I'm normally an introvert. I enjoy solitude and quiet. But, when every night you eat dinner alone, then go to bed alone, it wears on you. Anywhere you go - out to lunch, to a concert, anything - you're alone. It's bad enough when you're single, but to me, it seems worse when you're in a relationship and still you're alone. It's the worst of both worlds.
For eight years, I was married to a man who mostly worked in kitchens. Except for that one year he worked construction, our marriage was almost a part-time deal. We didn't see each other very often. He never had weekends off, so we couldn't go anywhere or do anything together. His schedule changed every week, so we couldn't make plans together.
And somehow I've ended up in another relationship that's just the same. My new bf is a great guy, but he works for the Red Cross. He works 6 to 7 days a week, often 10- to 14-hour days, with overnight travel common each week. His days off are also pretty random (and rare).
I don't want to break it off with him - he has shown me a lot of kindness, caring, and willingness to listen and try to meet my needs. He basically moved heaven and earth to be with me on my birthday. That was so great of him to do, but it also clues me in that because it was such a major deal, he won't be able to do it again. So, it's pretty much out of the question to make any plans with him. Two things are going on this week I would have really liked to have gone to with him: Yonder Mountian String Band last night at George's, and Tango Fire Saturday night. He was too tired last night and will probably work Saturday.
Sure, there's nothing stopping me from going to the shows and concerts I want to see, but somehow it's not as much fun to go by yourself. Try this: the next place you go, whether it's a restaurant, a performance, whatever, just look around. Notice if there are any people there by themselves. It's rare. Mostly, people come out to public venues *with* other people, either partners or friends. A single person sticks out like a sore thumb. In some venues, like bars or nightclubs, it actually feels hostile to be all alone - people assume you're single and judge you based on that assumption.
I'm just not sure I can do this - this alone-all-the-time-but-not-single thing - anymore. I'm tired of the predominant feeling in my life being "missing" someone. I'm tired of having all the loneliness of being single, but not being able to date.
Tue, February 3, 2009 - 10:49 AM — permalink - 3 comments - add a comment

The value of a marriage, in dollars

Today I did it - I sold my wedding dress & ring.
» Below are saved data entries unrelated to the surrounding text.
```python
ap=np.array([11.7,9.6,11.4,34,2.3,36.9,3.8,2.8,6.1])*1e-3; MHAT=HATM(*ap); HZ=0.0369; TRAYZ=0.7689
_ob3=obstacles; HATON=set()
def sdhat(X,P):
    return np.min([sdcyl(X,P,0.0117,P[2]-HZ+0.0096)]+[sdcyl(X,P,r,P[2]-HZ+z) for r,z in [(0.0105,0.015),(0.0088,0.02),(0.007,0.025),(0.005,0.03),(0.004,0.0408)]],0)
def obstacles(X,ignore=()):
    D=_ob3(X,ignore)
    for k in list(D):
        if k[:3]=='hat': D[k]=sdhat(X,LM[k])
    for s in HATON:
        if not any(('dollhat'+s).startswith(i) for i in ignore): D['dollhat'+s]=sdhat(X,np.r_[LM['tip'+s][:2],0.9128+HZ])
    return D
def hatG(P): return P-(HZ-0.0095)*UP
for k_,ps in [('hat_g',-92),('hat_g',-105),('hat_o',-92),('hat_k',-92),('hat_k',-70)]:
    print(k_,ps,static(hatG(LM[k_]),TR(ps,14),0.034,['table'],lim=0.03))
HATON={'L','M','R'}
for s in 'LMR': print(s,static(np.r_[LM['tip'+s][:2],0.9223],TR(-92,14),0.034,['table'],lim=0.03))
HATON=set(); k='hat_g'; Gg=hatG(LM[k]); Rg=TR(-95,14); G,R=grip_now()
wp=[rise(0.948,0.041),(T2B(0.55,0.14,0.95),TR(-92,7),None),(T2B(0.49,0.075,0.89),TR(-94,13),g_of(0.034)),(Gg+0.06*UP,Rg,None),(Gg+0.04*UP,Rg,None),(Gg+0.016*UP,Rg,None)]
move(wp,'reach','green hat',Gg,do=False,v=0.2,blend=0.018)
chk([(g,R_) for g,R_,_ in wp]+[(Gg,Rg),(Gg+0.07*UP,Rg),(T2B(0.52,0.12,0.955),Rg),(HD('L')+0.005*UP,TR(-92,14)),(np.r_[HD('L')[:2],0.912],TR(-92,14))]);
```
What a haul:
One 14K gold wedding band, white & yellow gold, $400 new = $22.
One 1920s style lace sheath dress, $200 new + one faux-pearl beaded headdress, $25 new = $18 store credit at a resale shop.
Wow - what a fortune. I guess it sorta sums up the marriage in general - a really poor investment.
So I splurged with my newfound wealth & bought a Roller Girls T-shirt, a brown dress, and a skirt at the resale shop. Later, I ate lunch at a cheap Chinese food buffet.
So I guess this is the good life, lol.
Mon, January 19, 2009 - 5:59 PM — permalink - 2 comments - add a comment

I'm done with it

It's been about 4 months since my marriage ended (see my blog post: scryberwitch.multiply.com/journ...End.). It seems like it's been a lot longer than that - I've worked through the grieving process and even started dating again (by accident, actually).
I had made a vow that after the holidays were over, I would get the paperwork and start the process of filing for divorce. We don't have any kids or property together, so it should go smoothly. It's now 18 days into the new year, and I finally got online and got the information I need to take to my ex and get this started. I don't feel sad at all. Just disappointed, kinda. I went through my closet and threw away all our wedding pictures and memorabilia, and tomorrow I'm taking my dress to a consignment shop and selling my ring. The End.
Sun, January 18, 2009 - 9:02 AM — permalink - 0 comments - add a comment

When it rains, it pours

More financial woe...my poor little car - a beat-up, 14-year-old Geo - may be on its last legs. For four years, it has run well and been very reliable. But recently things keep going out, and since I'm too poor to fix them, they keep getting worse.
First, the solonoid started sticking. What that means is, once in a while, it won't start. In that case, I have to pop the hood, get out, and tap the solonoid with a tire-iron. Then it starts OK.
Then, the alternator belt started squealing. I replaced it, but within a week, it was squealing again. It obviously needs tightening, but I can't afford to do that.
On top of that, my mom broke my inside door latch, so it doesn't open from the inside. For months, I've had to roll down the window to let myself out. All that rolling up & down caused my window to come off track, so now it's a major pain in the ass to get in and out of the car.
And last but not least, yesterday my battery died. I'm waiting for a ride to take it to the battery center & get it charged (and pick it up tomorrow). It's frustrating - out here in my neck of the woods, there isn't any public transportation to speak of, so if you work, you must have a car. I'm hoping to keep the little thing limping along for just a couple more months, till I get my tax refund, and then I'll fix all the crap that's been piling up. Wish me luck.
Wed, January 14, 2009 - 11:21 AM — permalink - 2 comments - add a comment

On sugar daddies

Over on XX Factor, there’s a great discussion about that old stand-by fantasy: the sugar daddy. Particularly, how young journalists, facing such brutal economic times, might be tempted into a sort of “accidental concubine” position. You know the story: the plucky, independent-yet-starving creative girl who gets “rescued” by the knight in shining armour, enabling her to continue her artsy-fartsy ways while still enjoying a middle- (or upper-) class lifestyle.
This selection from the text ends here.